Use it when two axes are not enough and size can encode importance or volume.
Rows of open, close, low, high values.
Use it for finance and other range-over-time data.
x index, y index, and value triples.
Use it for density, activity, and matrix-style comparison.
Vec<(f32, f32)> plus emphasis styling.
Use it to mark active locations, alerts, or selected results.
Vec<(f32, f32)>.
Use it to find relationship, clustering, or outliers.

Choosing within this family

Start with the user's question, not the visual effect. Pick the simplest variant that makes the answer clear, add interaction only when it reduces work for the user, and keep animation purposeful enough that it explains a change rather than decorating the page.

Authoring from a Fission component

Use this reference page as the chart expression inside ordinary Fission component conversion. The chart is a Widget, so it can sit inside a Card, Grid, Scroll, responsive page section, or any other layout container.
use fission::prelude::*;
use fission::charts::{Axis, Chart, LineSeries};

pub struct StatisticalAndFinanceChart;

impl From<StatisticalAndFinanceChart> for Widget {
    fn from(_: StatisticalAndFinanceChart) -> Widget {
        Chart::new()
            .title("Statistical and finance")
            .x_axis(Axis::category(vec!["A", "B", "C"]))
            .y_axis(Axis::value())
            .series(vec![LineSeries::new("Series").data(vec![1.0, 2.0, 3.0]).into()])
            .into()
    }
}
Keep expensive data loading outside component conversion.

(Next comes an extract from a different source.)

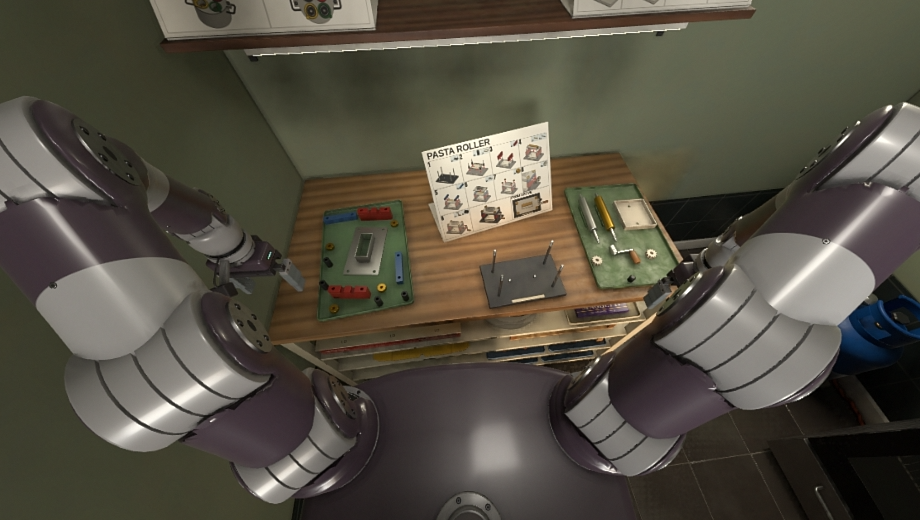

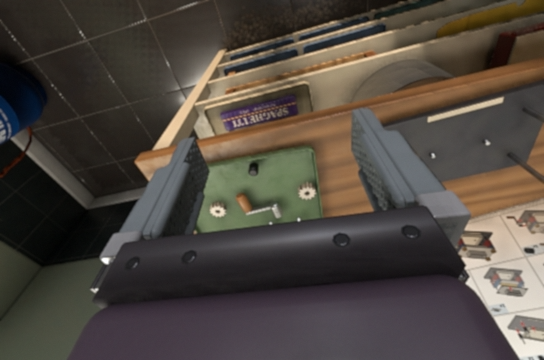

A reducer, job, service, or server route should prepare the typed chart data, then the component should read that state and construct the chart deterministically.

Options, accessibility, and diagnostics

Area
What to decide
How to verify
Data shape
Keep source rows in typed Rust structs, then map them into the series type shown in the example.
Unit test the mapping separately from rendering.
Options
Choose axes, legends, labels, animation, and interaction based on the user's task.
Add a screenshot test when changing visual behavior.
Accessibility
Provide a clear title and adjacent summary text for important trends or outliers.
Inspect the generated semantics and make sure the chart is understandable without color alone.
Failure handling
Render an empty, loading, or error state before constructing the chart if data is unavailable.
Test empty data, partial data, and failed fetches.
Performance
Prefer summarized or windowed data for very large datasets; keep full raw history in the data layer.
Profile frame time and interaction latency with representative data volumes.
Fission
A cross-platform, GPU-accelerated user interface framework for Rust. MIT licensed.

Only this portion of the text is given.